Solo, detakpasifik.com – Zainudin, 35 tahun, sopir grab Kota Solo, Rabu petang, 18 Desember 2024, mengakui mutu toleransi manusia NTT. Pengakuannya itu berdasarkan pengalaman konkret dua tahun ketika dia ikut membangun sejumlah pangkalan Base Transceiver Station (BTS) di daratan Timor, khususnya di Kabupaten Belu.
Menurut ayah dua anak ini, masyarakat Timor menerima dirinya dengan sangat hangat bahkan dianggap keluarga sendiri. Orang Timor selalu memandang tamu atau pendatang sebagai anggota keluarga. Mereka menerima para pendatang dengan sangat hangat dan penuh perhatian. Hidup di Timor, kata dia, tidak akan kelaparan, karena setiap penduduk membuka rumah mereka bagi para tamu yang datang.
“Kesan saya, orang Timor atau umumnyalah manusia NTT, menerima para pendatang dengan damai, hangat dan terbuka. Mereka tidak membedakan asal usul atau apa pun latar belakang agama para pendatang,” ujarnya mengenang.
Pengalaman dua tahun hidup di Pulau Timor, baginya sangat membekas. Kata Udin, orang Timor itu persis berbeda dengan orang Jawa, khususnya orang Kota Solo. “Di sini orang masih bergaul dengan cara pandang bersekat atau berkotak-kotak,” ujar pria jebolan STM Solo ini.

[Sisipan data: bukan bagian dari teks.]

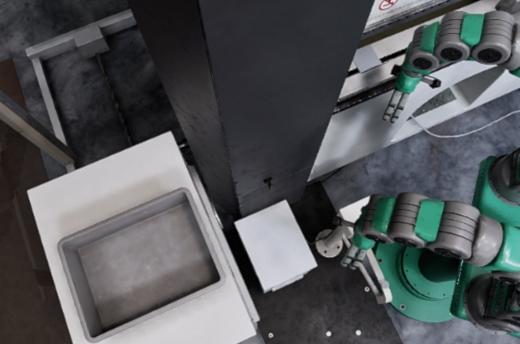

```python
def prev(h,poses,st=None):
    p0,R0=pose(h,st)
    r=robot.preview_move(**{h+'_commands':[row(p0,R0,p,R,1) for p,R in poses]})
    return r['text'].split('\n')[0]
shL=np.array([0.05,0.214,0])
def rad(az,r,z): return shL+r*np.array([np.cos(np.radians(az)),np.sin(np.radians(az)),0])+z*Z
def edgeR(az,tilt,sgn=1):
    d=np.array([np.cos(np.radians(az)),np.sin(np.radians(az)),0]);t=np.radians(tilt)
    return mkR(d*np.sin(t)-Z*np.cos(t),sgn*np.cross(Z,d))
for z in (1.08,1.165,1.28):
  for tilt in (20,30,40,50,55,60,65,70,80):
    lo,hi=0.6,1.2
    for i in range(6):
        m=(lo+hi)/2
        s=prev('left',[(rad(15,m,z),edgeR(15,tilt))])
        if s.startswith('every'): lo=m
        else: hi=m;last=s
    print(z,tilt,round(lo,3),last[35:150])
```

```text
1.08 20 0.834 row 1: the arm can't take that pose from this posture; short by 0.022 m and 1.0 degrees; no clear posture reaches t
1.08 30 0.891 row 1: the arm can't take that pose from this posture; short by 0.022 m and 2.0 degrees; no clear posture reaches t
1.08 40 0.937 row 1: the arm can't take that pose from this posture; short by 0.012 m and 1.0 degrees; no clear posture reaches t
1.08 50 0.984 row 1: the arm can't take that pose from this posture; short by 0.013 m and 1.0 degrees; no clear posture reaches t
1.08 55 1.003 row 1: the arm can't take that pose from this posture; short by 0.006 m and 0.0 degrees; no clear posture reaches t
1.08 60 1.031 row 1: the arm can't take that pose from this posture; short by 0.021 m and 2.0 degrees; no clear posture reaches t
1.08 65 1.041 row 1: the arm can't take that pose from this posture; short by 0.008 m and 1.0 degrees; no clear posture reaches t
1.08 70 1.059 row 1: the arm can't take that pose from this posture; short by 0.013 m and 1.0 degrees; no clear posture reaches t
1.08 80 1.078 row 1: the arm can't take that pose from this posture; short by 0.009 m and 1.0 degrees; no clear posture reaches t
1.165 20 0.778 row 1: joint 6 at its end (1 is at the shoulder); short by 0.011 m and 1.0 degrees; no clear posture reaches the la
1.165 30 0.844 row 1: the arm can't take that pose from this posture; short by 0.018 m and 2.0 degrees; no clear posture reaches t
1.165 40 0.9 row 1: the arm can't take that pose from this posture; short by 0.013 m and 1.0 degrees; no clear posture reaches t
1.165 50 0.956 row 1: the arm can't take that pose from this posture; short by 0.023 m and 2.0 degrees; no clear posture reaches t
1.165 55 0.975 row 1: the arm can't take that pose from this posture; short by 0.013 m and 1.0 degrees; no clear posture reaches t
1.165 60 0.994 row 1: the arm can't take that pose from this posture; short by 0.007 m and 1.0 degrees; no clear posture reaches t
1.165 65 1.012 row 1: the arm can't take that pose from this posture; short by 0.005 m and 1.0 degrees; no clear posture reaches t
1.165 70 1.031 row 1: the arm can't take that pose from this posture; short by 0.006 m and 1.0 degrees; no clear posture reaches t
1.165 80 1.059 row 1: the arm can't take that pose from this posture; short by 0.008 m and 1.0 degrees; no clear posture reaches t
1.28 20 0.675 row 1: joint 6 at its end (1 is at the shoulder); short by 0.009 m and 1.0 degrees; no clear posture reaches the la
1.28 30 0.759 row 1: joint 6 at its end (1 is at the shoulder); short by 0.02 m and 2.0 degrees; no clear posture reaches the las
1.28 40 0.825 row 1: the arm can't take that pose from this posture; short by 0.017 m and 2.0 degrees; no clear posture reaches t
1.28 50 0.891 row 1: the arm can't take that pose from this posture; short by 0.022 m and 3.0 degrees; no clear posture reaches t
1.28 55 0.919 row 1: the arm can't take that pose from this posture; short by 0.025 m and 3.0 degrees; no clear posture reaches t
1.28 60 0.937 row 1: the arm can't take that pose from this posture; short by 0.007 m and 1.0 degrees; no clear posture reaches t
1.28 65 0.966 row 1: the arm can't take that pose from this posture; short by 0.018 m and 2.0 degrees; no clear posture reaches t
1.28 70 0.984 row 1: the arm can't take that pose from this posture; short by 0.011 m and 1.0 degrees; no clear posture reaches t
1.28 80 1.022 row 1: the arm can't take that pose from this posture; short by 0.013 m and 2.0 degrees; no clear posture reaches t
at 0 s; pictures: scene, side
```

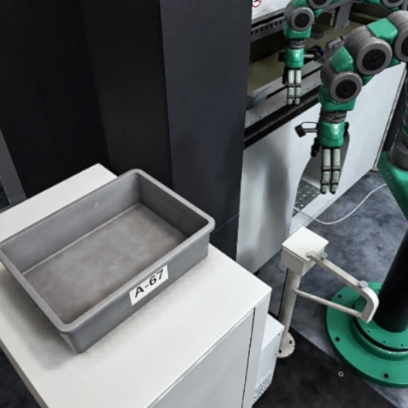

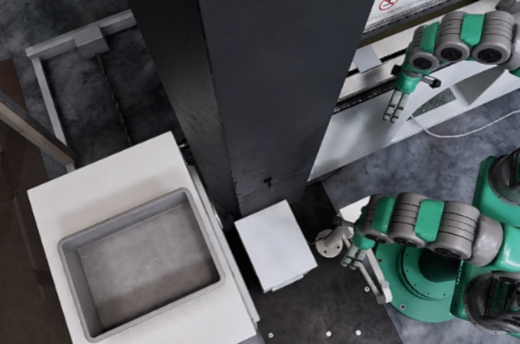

Menurut Udin, demikian pria ini biasa disapa, orang Jawa umumnya dan khususnya orang Solo, masih membeda-bedakan orang seturut kelompok sosial dan latar belakang etnik dan agama. Bahkan bergaul menurut kelas strata sosial ekonomi. Dia menyimpulkan, manusia Timor atau umumnya manusia NTT sangat toleran dibandingkan dengan orang Jawa pada umumnya, sehingga baginya, tinggal di NTT jauh lebih nyaman dibandingkan tinggal di Jawa.
Menurutnya manusia NTT itu baik sekali. Tetapi, orang NTT itu kalau sudah marah, seperti tidak ada obatnya.
Tentang Jokowi
Obrolan dengan Udin, tidak sekadar tentang pengalamannya dua tahun tinggal di Pulau Timor. Dia juga berceritera tentang bagaimana Joko Widodo membangun Kota Solo dua periode kepemimpinannya.
Udin berkisah. Semasa dia remaja, Kota Solo itu kumuh. Tetapi, tatkala Joko Widodo menjadi Wali Kota, Kota Solo berubah drastis. Perubahan itu semakin membaik dan menarik perhatian orang dari luar Solo, ketika Gibran Rakabuming Raka memimpin Kota Solo.
Menurut Udin, keluarga Jokowi itu adalah contoh konkret dari pemimpin yang pro orang miskin. Jokowi lahir dari rahim rakyat biasa. Dia pernah mengalami menderita diusir dari bantaran sungai.
Kata Udin, pemimpin yang lahir dari pengalaman derita biasanya cenderung berhasrat kuat untuk mengubah nasib rakyatnya. Pemimpin seperti Jokowi tidak mau rakyat yang dipimpinnya mengalami derita seperti yang dialaminya. Jokowi itulah contoh konkret yang membenarkan pandangan Udin.
Menjawab pertanyaan tentang ujaran kebencian yang dialami Jokowi dari berbagai pihak setelah dirinya menjadi rakyat biasa, Udin sangat prihatin. Dia prihatin atas perlakuan para politisi partai politik. Mereka seperti tidak jenuh dengan menghujat keluarga Jokowi.
“Menurut saya, PDIP menerima akibatnya jika politisi PDIP selalu menyudutkan keluarga Jokowi. Contoh konkret pada pemilihan Wali Kota Solo, Wali Kota Salatiga dan Gubernur Jawa Tengah,” ujar Udin.
Semua contoh itu, kata Udin, adalah peristiwa awal dari kecenderungan politik di Jawa Tengah di masa depan. Dia mengaku sebagai pemilih PDIP garis keras. Tetapi, kemudian berubah total karena Jokowi berubah haluan. “Jadi kami mengikuti apa maunya Jokowi. Beliau itu sabar. Beliau kelebihan kesabaran Mas. Kok gak marah ya,” ujarnya menutup pembicaraan.